After raising $102 million earlier this year, bugcrowd is making good on its promise to use some of that funding to make acquisitions to bolster its safety cigarettes. The company — which pools the skills of more than half a million hackers to find and fix security vulnerabilities and other functional gaps in companies’ networks and applications — has acquired Informerattack surface management (ASM) assessment and sustainment specialist;
ASM, which is a critical aspect of how security technology works today, involves using a variety of techniques to continuously monitor potential attack vectors in an organization’s IT environment.
Terms of the deal were not disclosed. But Informer was completely closed, so profitable. This is also Bugcrowd’s first acquisition.
Informer is based in the UK and it seems, for the most part, that’s where their customers are as well. They include companies like Brandwatch and (ironically, given that it never raised money) venture capital firm InMotion.

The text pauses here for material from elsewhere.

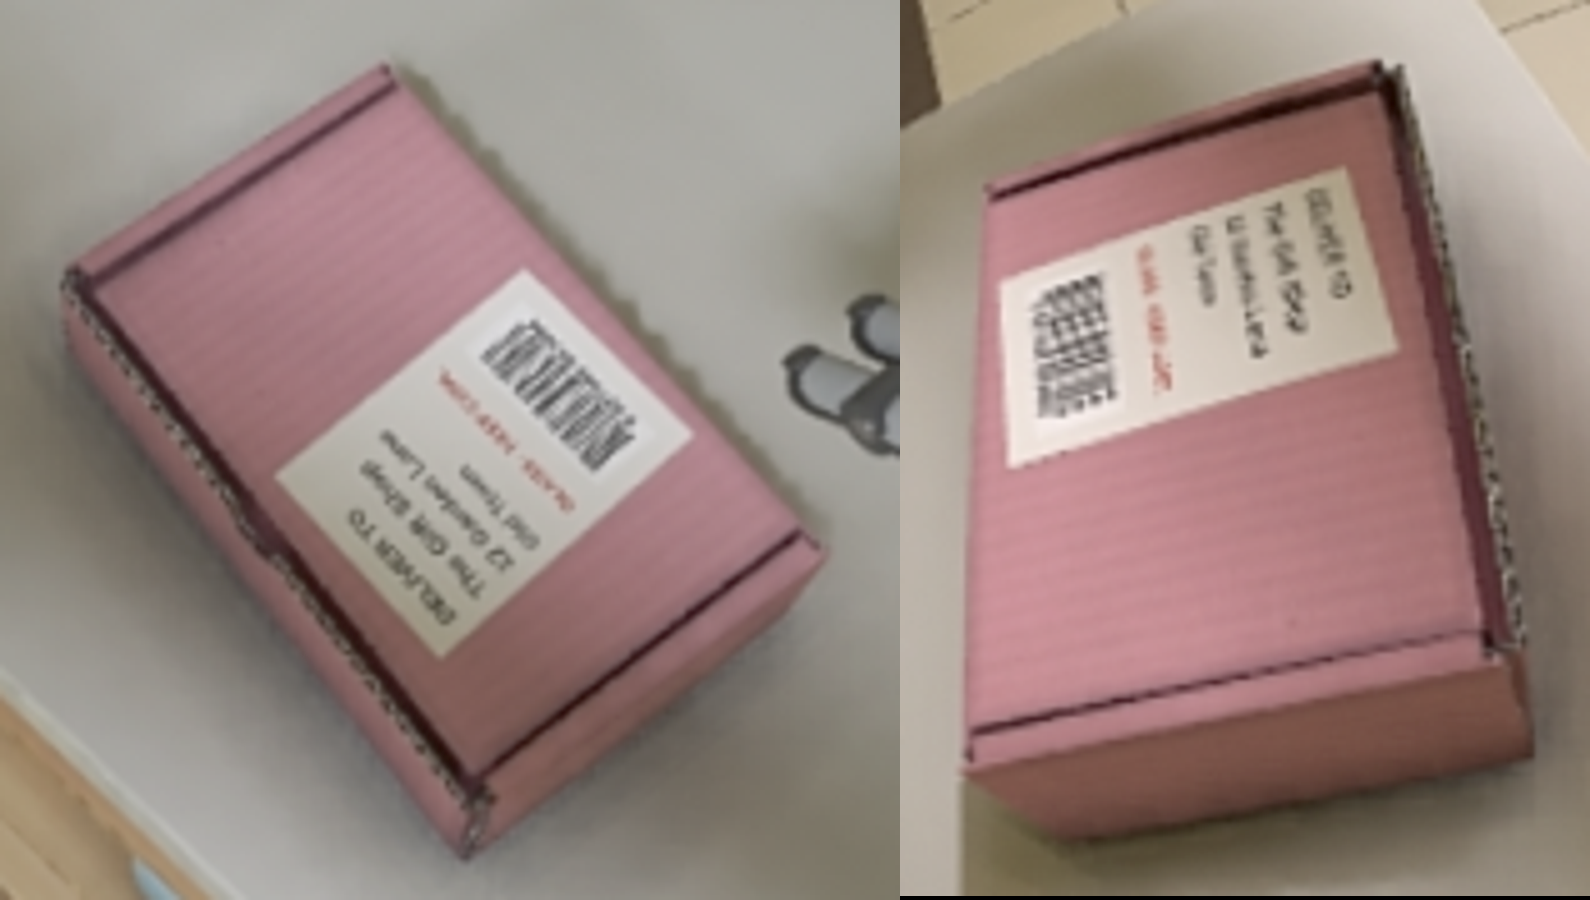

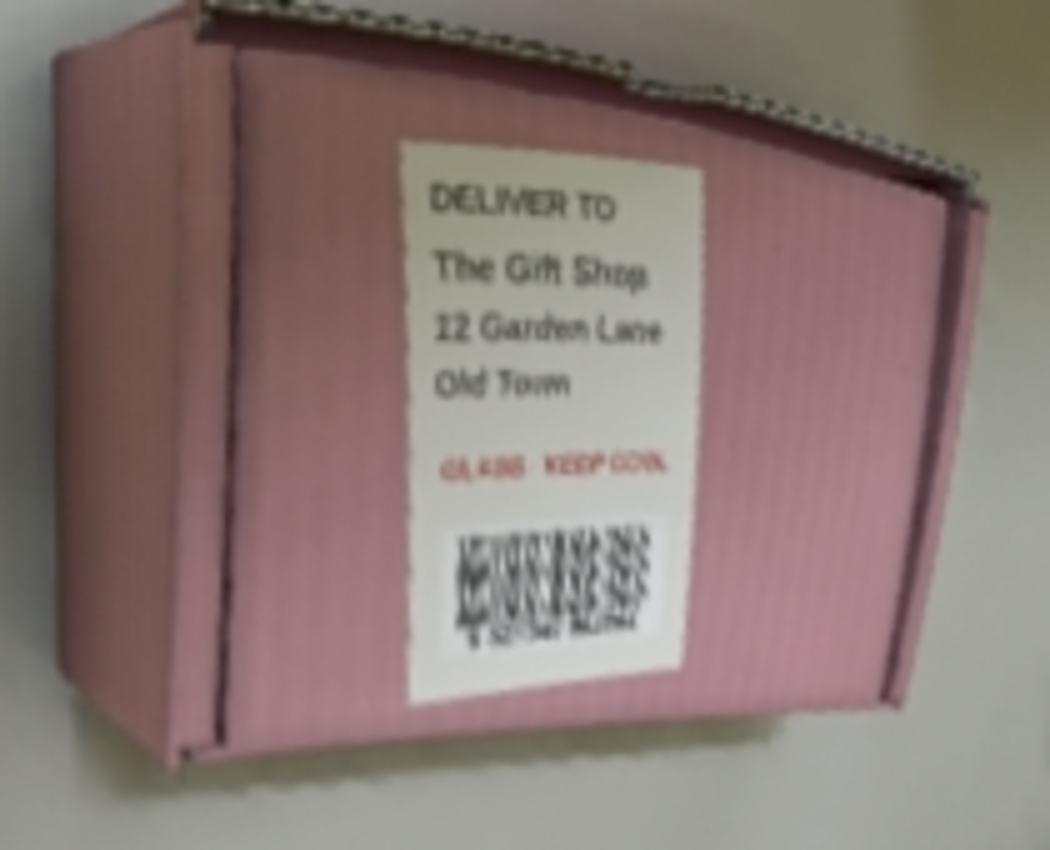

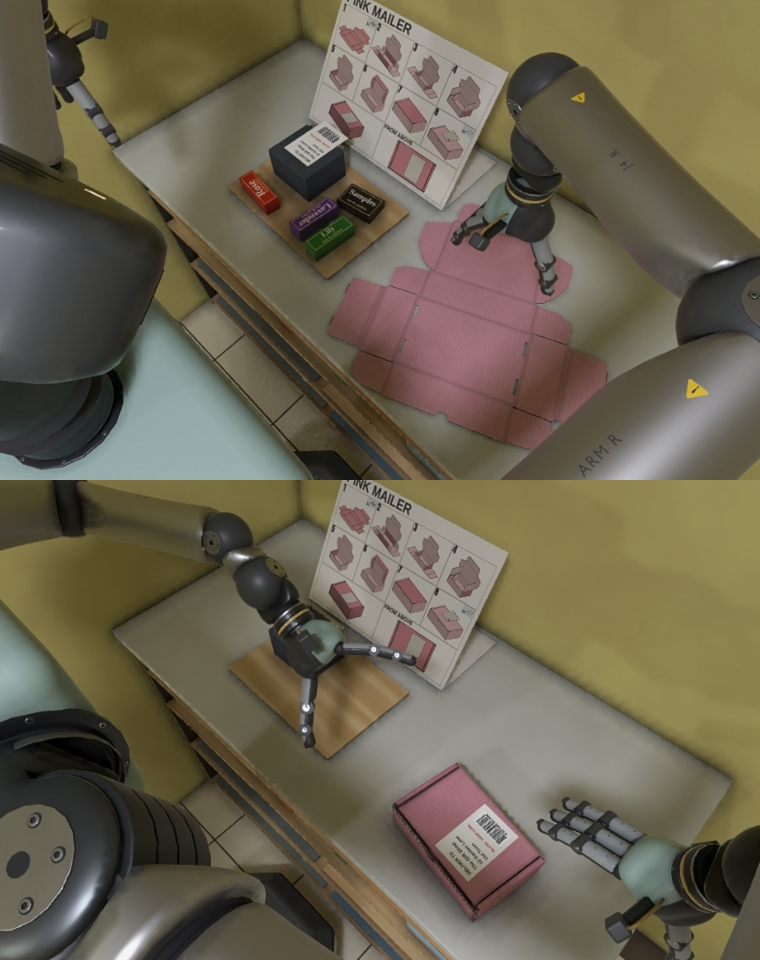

The deal will see Bugcrowd bring Informer’s technology, customers and entire staff, including CEO and founder Marios Kyriakos, who started out as a white-hat hacker a long time ago and will become product manager for Bugcrowd.
Bugcrowd said its goal in buying the company is to have more of the technology it regularly uses as part of its own stack.
“It was a bit of a joke, bringing external attack surface management directly into the Bugcrowd portfolio,” CEO Dave Gerry – pictured above at right – said in an interview.
“We’ve leveraged various partners on ASM technology up to this point, and then we’re offering what we call ‘attack recognition,’ which basically means we’re basically getting hackers to leverage ASM so they can then say, ‘Hey, this is how I wanted you to come in.’ This for us was an important piece of technology that we wanted to have on the platform. Because one of the things we hear all the time from customers is that they still don’t understand their perimeter walls. Even in 2024”.
Indeed, ASM is a pretty hot area in the security world right now. In short, the migration of many services, architecture and data to the cloud, plus the explosion of remote work, has enabled organizations to be much more flexible. But it has also created a minefield for security operations teams.
Many IT people, even security teams, don’t have a complete view of what corporate assets are in use or down, and the more services, employees, devices and data are added over time, the more thorny this lack of visibility becomes. Not having a complete picture of the problem usually means that companies can’t secure everything either. (And that can mean, inadvertently, companies end up creating vulnerabilities because of how services, data, and assets overlap with each other.)
There are several startups that have raised significant rounds of funding and invested large R&D budgets to help solve this problem. Previously, Bugcrowd could have said it was working with the best partners for this technology, but having an in-house team will mean it can now develop its own products (and have bigger margins) in this area.
Bugcrowd is backed by the likes of General Catalyst and has raised $180 million to date. It does not disclose valuation, but as a benchmark one of its closest competitors, HackerOnevalued at over $800 million in 2022.
At a time when we’re seeing a number of security startups that once commanded massive valuations get whittled down by investors and the market — those valuations were often too high and based on sales projections that simply didn’t materialize — Bugcrowd is positioning itself as a would-be unifier.
This deal, Gerry said, comes as the start of “what we hope will be a rapid succession of opportunities for us.” He and founder/chief strategy officer Casey Ellis say they are approached “all the time” by companies they hope to sell before they are forced to fold.
This report has been updated to correct the new job title of Informer CEO and founder Marios Kyriakos at Bugcrowd. Casey Ellis’ title was also initially misreported. Sorry for the mistakes.